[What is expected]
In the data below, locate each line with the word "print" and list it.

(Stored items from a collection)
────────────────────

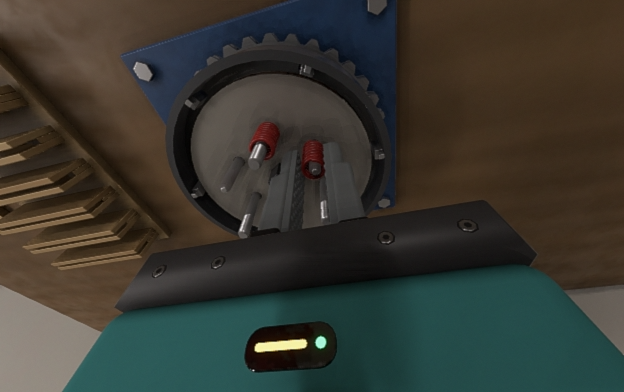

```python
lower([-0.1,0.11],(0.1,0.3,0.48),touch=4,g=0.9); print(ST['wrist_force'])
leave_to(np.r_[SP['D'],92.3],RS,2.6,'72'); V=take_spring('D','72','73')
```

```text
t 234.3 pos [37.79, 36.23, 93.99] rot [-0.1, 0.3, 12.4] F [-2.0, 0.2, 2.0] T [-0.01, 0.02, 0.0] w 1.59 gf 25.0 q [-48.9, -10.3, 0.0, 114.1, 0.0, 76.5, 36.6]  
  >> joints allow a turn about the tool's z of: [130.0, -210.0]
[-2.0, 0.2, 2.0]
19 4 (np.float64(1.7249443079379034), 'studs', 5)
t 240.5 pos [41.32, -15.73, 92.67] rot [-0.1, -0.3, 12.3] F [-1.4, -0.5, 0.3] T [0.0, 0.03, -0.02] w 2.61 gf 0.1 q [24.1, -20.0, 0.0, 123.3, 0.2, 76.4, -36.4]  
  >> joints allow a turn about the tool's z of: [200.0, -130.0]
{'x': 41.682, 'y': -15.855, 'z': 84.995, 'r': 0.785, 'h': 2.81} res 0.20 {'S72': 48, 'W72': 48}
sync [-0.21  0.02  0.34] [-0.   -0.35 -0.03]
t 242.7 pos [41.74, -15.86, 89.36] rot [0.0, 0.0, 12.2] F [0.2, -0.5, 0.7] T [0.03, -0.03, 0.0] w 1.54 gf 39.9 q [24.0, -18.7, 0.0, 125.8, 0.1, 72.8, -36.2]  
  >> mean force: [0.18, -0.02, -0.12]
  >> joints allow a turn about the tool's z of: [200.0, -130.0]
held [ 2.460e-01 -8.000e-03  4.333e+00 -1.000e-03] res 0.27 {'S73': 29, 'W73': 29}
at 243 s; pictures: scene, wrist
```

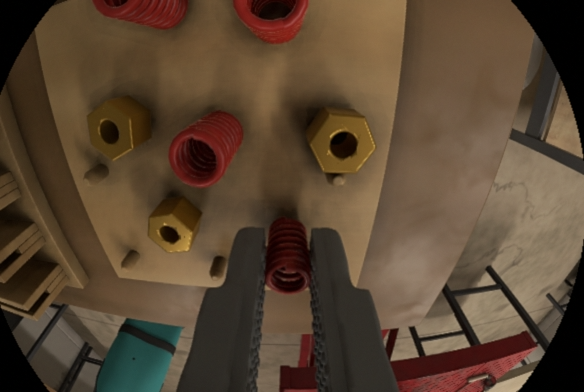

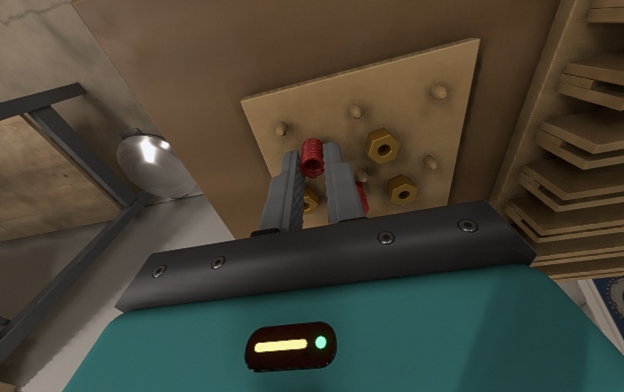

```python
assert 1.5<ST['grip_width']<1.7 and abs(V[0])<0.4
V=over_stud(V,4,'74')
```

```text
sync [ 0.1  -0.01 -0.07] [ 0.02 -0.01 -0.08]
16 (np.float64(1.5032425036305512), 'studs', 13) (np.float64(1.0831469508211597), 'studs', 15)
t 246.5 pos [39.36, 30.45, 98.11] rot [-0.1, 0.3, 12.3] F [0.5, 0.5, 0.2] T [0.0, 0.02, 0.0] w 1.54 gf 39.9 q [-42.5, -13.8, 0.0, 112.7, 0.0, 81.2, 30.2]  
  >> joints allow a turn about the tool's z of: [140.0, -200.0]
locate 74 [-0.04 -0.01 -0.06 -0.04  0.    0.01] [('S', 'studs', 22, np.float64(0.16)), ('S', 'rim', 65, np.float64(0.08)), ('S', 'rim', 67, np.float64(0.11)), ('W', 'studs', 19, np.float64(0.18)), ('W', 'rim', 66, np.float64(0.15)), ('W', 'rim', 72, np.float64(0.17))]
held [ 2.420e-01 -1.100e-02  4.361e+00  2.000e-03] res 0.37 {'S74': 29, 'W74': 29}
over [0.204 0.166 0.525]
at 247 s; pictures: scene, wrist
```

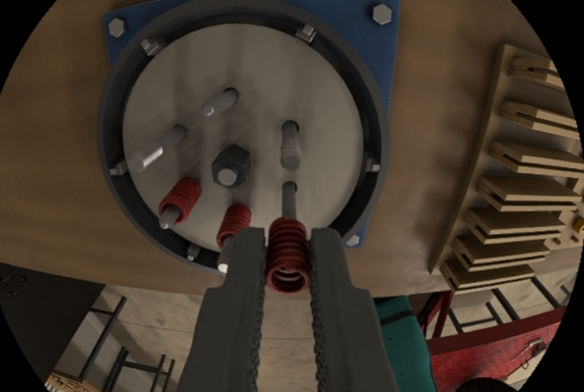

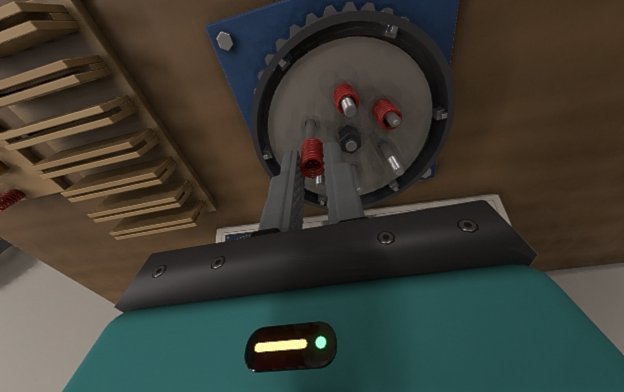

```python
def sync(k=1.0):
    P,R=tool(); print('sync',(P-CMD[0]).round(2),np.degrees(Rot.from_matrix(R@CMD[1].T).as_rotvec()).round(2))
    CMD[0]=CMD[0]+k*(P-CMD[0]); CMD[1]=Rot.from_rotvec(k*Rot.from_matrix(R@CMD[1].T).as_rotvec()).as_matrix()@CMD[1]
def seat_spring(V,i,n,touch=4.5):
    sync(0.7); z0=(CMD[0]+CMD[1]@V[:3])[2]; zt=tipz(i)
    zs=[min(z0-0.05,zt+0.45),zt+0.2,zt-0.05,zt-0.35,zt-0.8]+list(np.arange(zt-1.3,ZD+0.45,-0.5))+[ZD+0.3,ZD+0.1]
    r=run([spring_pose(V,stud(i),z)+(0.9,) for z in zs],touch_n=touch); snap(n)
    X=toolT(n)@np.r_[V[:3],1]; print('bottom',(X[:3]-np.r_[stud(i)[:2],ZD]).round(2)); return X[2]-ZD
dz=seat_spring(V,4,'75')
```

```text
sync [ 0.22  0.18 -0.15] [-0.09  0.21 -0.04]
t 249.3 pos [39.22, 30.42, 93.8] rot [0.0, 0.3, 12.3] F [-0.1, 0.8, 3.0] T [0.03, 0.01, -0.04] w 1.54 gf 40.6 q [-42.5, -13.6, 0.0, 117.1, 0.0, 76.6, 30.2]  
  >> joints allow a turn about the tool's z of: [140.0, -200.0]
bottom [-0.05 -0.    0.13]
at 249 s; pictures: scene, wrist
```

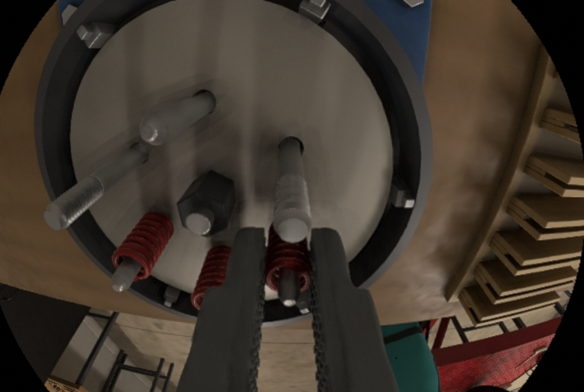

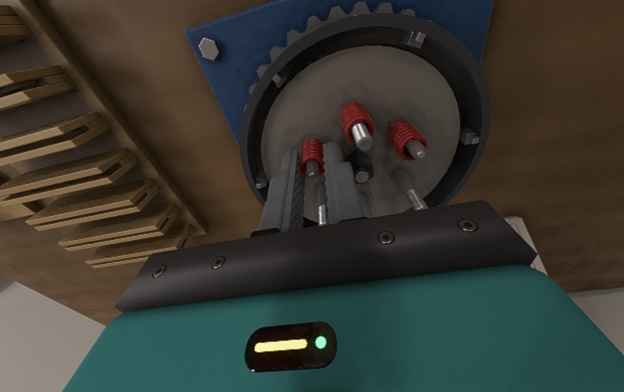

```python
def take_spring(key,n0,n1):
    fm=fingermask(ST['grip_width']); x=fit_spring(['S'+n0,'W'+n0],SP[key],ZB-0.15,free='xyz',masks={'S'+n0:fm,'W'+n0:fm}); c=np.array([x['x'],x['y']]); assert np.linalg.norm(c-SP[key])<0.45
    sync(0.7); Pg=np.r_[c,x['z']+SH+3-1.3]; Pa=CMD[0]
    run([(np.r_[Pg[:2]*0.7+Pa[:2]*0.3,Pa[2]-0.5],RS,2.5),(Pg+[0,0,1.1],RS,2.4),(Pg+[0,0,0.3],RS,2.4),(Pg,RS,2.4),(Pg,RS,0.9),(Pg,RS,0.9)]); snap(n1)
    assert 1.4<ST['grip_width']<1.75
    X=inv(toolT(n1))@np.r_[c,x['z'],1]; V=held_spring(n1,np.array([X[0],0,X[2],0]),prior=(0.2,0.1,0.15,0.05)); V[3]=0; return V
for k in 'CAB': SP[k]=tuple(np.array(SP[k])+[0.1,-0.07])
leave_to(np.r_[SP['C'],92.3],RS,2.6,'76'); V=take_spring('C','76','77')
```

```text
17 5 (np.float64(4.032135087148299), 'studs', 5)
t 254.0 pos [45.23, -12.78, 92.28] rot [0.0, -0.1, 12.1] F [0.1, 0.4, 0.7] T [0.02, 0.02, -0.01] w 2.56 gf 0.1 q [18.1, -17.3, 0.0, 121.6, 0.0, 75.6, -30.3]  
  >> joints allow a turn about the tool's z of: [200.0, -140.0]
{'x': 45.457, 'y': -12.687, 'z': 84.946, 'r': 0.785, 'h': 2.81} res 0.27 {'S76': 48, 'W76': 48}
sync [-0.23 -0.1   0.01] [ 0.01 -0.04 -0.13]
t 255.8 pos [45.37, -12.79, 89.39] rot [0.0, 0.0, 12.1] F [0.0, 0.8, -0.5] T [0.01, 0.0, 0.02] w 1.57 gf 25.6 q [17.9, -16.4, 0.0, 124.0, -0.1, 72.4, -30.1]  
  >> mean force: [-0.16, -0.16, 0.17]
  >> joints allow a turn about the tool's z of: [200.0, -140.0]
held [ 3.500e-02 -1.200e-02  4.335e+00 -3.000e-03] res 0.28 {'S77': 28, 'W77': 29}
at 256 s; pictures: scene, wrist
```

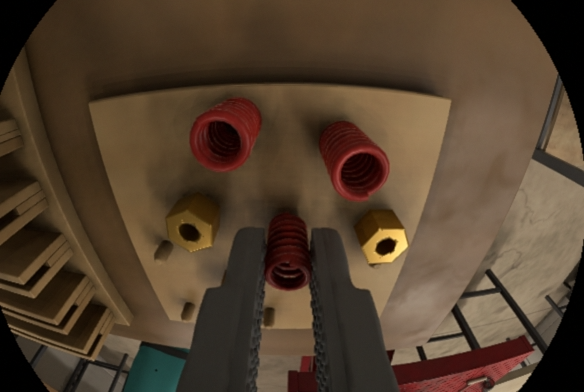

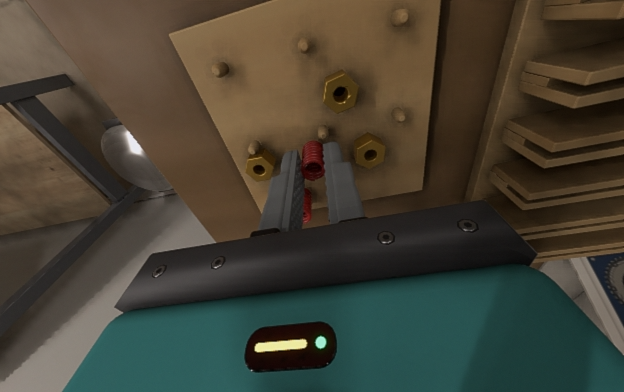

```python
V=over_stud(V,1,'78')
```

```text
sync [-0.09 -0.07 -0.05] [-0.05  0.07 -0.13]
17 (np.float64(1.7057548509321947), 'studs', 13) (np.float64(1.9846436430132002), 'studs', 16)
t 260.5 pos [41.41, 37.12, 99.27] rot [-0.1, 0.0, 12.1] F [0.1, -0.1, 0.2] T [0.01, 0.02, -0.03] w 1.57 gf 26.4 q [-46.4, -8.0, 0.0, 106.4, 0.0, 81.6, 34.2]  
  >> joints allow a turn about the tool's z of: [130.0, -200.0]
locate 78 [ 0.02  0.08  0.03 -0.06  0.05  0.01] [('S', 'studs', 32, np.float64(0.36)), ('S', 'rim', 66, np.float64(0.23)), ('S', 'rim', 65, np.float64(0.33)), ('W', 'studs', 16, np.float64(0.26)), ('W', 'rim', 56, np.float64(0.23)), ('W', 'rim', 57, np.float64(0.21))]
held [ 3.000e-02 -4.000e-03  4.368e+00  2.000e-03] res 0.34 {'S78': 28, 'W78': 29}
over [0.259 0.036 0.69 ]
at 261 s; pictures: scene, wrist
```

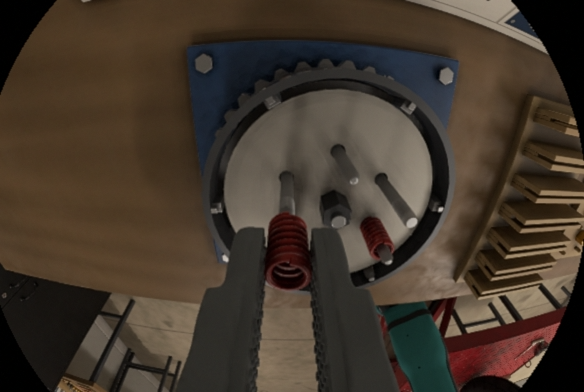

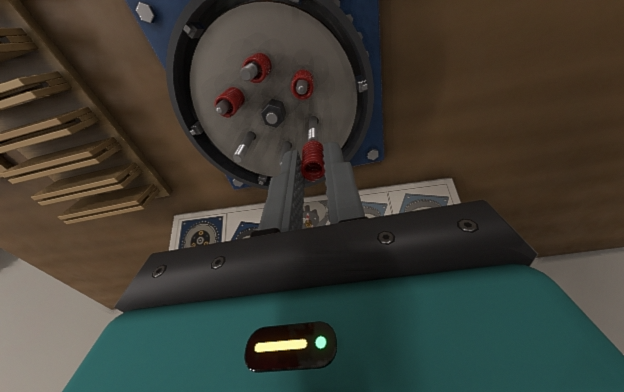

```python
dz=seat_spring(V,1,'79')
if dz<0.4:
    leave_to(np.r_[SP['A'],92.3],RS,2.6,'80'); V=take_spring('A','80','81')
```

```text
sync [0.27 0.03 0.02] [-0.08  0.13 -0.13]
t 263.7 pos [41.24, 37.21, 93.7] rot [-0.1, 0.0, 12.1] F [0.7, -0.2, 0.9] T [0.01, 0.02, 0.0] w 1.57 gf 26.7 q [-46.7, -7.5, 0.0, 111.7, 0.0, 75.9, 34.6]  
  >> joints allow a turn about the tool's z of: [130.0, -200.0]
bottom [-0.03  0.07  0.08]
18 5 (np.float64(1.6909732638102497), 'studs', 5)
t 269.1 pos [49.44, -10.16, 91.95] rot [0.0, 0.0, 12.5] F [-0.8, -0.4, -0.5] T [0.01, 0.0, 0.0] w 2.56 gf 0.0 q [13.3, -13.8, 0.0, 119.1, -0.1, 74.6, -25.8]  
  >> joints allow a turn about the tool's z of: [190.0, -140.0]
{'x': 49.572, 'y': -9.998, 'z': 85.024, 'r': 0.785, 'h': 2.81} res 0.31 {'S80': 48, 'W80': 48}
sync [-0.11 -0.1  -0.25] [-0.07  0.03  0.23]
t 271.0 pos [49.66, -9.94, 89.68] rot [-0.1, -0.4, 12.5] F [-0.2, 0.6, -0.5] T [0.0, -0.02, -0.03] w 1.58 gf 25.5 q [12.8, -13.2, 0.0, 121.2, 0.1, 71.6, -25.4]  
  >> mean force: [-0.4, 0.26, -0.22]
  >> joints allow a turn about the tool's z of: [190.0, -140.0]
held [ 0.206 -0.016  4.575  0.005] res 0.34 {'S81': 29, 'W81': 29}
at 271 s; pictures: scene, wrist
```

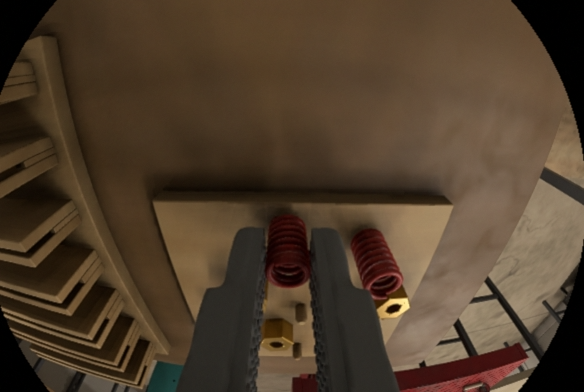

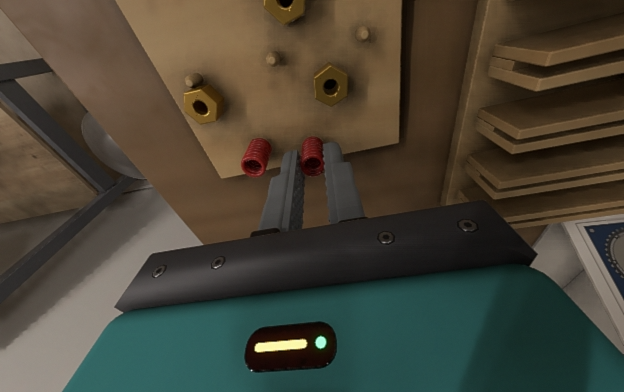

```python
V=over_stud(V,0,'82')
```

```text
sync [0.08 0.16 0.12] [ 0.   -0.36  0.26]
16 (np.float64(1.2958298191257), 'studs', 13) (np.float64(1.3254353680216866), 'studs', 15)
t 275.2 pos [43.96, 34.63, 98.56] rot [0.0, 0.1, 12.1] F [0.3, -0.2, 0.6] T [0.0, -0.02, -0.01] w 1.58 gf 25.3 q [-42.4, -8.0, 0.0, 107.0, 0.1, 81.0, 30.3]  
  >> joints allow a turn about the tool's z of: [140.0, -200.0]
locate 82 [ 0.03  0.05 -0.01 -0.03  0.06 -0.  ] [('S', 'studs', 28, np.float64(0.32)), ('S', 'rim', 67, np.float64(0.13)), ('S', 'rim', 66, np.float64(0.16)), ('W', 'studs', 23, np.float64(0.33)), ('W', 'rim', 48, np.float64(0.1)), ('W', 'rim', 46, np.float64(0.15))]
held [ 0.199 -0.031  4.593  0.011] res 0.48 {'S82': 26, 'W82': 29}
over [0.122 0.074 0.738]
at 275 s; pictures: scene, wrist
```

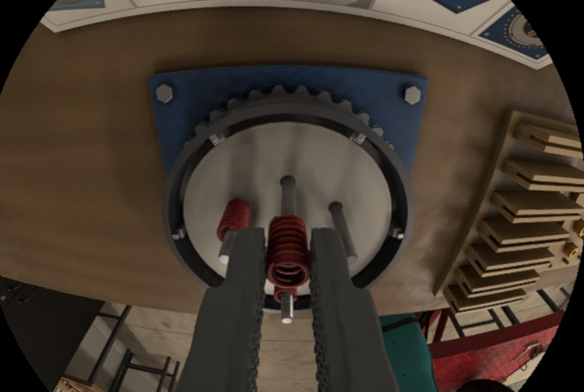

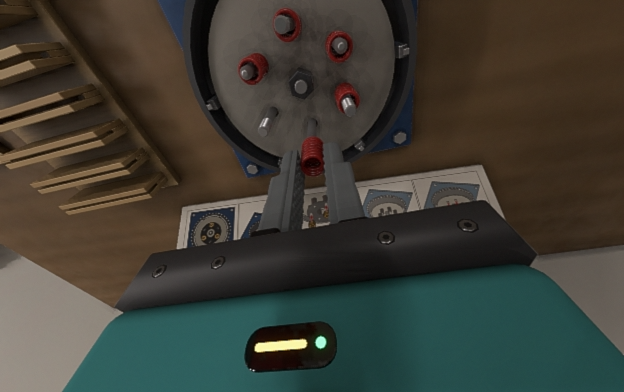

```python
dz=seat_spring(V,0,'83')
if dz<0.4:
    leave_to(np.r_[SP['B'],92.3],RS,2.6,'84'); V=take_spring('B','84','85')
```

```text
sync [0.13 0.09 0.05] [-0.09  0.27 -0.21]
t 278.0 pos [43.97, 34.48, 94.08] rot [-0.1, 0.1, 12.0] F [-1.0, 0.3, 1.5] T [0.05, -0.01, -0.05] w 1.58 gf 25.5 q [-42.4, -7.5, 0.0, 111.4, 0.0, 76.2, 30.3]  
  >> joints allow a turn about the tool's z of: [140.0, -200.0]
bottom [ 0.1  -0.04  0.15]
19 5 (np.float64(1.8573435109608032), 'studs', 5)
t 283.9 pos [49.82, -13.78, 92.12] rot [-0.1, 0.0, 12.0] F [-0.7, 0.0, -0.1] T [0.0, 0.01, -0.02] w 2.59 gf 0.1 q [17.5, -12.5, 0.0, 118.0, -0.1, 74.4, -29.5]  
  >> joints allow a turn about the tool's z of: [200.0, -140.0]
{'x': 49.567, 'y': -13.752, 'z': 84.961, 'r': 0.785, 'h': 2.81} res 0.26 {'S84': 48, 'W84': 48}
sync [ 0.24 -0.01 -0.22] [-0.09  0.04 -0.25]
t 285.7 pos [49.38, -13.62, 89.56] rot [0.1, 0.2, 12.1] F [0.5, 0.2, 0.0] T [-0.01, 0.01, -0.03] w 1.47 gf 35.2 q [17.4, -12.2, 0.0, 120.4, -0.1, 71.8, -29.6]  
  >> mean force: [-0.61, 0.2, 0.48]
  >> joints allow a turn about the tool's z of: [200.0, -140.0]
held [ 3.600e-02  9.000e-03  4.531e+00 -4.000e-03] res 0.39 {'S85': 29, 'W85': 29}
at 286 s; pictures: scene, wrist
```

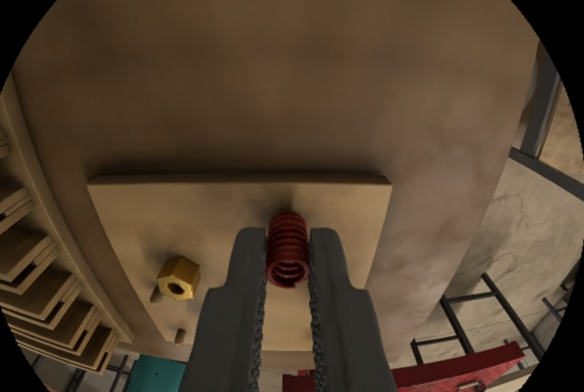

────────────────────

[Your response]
lower([-0.1,0.11],(0.1,0.3,0.48),touch=4,g=0.9); print(ST['wrist_force'])
    P,R=tool(); print('sync',(P-CMD[0]).round(2),np.degrees(Rot.from_matrix(R@CMD[1].T).as_rotvec()).round(2))
    X=toolT(n)@np.r_[V[:3],1]; print('bottom',(X[:3]-np.r_[stud(i)[:2],ZD]).round(2)); return X[2]-ZD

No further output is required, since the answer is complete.